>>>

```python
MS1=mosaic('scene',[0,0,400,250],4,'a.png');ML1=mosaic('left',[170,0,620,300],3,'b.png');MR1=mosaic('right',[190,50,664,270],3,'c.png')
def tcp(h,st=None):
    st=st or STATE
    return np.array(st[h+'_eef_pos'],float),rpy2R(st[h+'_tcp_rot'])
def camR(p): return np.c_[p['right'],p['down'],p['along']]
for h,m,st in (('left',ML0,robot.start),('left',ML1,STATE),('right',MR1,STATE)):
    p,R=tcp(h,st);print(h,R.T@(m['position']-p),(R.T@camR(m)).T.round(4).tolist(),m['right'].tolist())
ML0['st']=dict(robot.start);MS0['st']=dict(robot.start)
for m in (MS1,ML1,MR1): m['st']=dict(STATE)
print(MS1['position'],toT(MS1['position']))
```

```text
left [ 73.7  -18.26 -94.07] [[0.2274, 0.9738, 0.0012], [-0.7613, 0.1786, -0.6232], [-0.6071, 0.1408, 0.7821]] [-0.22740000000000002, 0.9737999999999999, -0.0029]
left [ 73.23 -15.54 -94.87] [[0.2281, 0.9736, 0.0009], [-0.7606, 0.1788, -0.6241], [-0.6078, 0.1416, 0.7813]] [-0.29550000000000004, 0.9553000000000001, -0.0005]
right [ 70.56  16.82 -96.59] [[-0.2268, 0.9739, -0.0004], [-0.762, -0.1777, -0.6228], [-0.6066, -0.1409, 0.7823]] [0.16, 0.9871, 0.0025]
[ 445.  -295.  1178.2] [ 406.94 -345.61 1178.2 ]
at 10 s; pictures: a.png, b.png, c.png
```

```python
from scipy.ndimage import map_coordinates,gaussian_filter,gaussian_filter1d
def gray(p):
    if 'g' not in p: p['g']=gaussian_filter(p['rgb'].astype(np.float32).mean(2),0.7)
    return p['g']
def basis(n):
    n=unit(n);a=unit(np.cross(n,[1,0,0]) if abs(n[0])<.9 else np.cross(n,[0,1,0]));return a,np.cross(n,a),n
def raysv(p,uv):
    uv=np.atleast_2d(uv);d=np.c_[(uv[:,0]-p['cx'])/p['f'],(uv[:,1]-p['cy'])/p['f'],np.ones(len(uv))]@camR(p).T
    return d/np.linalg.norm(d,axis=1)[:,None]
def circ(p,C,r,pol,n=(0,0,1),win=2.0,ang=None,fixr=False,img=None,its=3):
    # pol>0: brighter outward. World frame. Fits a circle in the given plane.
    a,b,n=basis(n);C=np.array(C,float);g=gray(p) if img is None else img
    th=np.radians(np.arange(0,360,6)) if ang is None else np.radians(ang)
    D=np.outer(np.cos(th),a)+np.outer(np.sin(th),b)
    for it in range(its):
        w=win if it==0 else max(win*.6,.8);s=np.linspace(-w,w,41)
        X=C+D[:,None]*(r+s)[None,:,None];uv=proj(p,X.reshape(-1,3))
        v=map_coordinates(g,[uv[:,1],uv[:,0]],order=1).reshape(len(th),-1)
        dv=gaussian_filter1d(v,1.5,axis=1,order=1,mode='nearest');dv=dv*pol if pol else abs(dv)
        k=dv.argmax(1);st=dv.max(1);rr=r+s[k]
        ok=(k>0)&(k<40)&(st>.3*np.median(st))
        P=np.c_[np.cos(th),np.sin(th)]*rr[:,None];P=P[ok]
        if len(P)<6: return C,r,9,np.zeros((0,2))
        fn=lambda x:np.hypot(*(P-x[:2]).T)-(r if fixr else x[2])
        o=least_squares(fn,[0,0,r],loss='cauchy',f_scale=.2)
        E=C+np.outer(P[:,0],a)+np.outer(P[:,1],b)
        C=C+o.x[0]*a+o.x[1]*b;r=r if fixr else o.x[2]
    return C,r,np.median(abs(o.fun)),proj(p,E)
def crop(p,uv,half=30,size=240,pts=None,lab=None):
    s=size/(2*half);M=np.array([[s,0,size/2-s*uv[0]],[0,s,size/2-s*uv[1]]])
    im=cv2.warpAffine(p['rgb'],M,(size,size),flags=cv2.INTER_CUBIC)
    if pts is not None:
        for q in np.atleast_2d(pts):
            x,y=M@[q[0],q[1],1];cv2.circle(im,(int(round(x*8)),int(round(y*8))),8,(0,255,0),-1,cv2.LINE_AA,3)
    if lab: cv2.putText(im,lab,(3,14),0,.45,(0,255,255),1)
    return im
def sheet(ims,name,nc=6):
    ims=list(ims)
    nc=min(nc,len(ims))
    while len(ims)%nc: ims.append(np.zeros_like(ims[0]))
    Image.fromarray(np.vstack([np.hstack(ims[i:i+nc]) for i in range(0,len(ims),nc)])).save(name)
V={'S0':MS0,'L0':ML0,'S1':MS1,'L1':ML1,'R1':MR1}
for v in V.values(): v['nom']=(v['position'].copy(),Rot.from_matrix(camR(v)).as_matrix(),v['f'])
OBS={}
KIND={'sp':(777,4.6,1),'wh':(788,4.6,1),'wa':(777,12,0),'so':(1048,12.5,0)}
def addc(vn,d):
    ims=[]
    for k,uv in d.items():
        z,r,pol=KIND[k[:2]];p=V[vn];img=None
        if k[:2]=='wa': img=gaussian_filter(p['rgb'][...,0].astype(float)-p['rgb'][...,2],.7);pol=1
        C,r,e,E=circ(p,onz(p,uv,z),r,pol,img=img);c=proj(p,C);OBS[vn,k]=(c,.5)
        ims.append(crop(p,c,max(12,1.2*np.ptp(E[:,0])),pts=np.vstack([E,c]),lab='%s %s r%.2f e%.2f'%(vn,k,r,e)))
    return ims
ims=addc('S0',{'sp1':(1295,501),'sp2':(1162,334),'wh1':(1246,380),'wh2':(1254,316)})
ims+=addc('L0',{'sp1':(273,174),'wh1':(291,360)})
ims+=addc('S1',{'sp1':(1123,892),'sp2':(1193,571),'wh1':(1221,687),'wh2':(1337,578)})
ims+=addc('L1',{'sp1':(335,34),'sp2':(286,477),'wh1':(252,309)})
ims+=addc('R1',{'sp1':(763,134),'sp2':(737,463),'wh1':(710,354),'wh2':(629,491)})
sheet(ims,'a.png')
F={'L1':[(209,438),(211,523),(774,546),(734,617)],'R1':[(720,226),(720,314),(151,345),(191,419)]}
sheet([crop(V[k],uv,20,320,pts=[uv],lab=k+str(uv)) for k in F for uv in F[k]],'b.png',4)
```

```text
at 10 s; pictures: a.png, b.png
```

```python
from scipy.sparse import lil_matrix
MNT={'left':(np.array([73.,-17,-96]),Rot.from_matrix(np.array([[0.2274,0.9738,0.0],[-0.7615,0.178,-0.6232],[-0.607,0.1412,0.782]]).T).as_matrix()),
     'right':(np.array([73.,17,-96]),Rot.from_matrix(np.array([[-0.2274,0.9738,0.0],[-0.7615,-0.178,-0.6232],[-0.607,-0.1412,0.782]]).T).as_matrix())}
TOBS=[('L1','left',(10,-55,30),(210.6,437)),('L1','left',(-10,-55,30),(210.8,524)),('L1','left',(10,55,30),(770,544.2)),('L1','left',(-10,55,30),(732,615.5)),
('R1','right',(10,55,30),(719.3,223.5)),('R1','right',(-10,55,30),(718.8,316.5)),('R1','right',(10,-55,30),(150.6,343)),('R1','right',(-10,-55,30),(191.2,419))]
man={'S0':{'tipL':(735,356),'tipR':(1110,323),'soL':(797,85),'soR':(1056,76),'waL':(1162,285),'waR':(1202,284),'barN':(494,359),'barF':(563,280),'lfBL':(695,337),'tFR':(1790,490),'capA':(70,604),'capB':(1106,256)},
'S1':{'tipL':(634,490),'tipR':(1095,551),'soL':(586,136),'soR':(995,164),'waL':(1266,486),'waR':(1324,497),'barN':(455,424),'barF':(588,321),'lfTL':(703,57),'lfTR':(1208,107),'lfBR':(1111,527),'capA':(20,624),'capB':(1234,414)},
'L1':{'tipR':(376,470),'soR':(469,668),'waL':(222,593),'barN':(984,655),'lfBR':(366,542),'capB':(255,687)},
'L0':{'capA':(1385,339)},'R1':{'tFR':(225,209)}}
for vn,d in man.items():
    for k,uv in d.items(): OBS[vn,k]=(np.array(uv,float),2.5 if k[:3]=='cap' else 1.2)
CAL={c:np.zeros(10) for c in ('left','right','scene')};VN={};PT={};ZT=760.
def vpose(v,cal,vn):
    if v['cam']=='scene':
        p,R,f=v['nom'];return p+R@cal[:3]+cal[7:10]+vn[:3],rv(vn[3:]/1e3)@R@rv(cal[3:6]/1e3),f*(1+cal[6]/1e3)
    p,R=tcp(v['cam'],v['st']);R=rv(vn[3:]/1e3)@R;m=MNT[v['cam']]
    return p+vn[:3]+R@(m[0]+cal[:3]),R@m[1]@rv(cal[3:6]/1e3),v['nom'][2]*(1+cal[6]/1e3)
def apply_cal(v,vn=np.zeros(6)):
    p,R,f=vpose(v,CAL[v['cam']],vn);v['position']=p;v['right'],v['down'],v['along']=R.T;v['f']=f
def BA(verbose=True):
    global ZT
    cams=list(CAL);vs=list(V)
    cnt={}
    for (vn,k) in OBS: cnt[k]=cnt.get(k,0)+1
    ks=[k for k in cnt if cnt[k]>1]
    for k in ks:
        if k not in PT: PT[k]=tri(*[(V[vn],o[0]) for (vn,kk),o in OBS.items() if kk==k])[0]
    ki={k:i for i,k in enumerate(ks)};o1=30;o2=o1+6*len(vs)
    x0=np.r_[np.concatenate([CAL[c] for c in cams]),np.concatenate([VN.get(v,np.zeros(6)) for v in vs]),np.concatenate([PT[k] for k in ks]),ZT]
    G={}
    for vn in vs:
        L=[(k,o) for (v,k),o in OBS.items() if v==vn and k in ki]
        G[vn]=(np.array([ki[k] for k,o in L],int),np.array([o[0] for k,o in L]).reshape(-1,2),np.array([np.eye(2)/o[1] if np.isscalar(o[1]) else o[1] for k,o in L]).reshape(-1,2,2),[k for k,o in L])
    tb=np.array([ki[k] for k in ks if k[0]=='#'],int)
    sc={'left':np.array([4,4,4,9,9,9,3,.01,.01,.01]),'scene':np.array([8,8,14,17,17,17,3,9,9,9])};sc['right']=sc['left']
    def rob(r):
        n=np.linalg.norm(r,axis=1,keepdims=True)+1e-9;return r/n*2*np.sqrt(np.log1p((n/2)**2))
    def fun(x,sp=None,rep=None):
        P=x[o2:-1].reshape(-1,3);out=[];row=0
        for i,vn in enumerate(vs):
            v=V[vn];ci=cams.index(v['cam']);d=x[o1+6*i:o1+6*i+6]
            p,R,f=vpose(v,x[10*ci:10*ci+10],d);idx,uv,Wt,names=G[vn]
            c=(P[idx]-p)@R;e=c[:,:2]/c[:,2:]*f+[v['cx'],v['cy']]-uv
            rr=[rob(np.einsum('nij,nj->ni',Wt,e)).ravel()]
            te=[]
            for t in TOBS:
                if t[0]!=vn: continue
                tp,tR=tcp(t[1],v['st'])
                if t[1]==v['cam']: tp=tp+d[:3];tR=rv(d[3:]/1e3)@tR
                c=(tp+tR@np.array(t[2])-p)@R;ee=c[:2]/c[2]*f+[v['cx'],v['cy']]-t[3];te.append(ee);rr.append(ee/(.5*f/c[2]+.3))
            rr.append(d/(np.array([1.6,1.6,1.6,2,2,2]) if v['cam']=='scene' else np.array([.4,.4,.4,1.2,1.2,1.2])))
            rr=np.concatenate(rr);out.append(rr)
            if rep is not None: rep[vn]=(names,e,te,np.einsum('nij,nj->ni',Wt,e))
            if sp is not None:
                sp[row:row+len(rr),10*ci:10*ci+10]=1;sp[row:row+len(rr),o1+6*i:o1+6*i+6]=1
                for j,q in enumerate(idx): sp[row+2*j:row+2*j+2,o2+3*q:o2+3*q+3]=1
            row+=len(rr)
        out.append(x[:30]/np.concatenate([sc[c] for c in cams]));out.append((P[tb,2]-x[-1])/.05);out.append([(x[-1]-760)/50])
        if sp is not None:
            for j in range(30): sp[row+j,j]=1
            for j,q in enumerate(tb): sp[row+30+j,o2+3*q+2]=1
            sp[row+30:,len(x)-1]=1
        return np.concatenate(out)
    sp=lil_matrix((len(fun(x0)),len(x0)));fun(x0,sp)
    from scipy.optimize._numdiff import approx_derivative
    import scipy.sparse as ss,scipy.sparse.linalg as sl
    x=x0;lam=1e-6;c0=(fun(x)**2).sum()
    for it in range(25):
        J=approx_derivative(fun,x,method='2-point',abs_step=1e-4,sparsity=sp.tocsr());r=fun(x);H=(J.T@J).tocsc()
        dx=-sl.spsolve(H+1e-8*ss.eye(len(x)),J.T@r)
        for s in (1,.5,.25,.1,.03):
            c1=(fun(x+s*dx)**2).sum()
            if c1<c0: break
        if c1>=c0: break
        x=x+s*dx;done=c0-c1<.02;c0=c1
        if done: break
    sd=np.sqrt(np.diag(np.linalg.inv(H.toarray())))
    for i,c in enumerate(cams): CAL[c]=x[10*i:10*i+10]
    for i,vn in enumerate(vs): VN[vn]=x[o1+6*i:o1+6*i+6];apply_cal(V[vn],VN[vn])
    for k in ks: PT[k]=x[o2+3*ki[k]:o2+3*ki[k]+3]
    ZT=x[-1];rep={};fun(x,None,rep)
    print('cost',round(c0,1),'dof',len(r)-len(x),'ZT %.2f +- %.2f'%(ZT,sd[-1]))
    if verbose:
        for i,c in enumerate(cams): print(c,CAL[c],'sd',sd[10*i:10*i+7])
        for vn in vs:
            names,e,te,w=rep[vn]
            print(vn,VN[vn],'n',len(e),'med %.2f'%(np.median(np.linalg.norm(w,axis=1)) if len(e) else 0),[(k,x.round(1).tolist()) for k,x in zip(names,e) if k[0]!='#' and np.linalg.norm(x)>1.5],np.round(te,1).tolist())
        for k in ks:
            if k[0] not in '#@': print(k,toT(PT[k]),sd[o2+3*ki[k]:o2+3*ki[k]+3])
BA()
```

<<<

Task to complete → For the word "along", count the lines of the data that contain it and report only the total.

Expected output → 2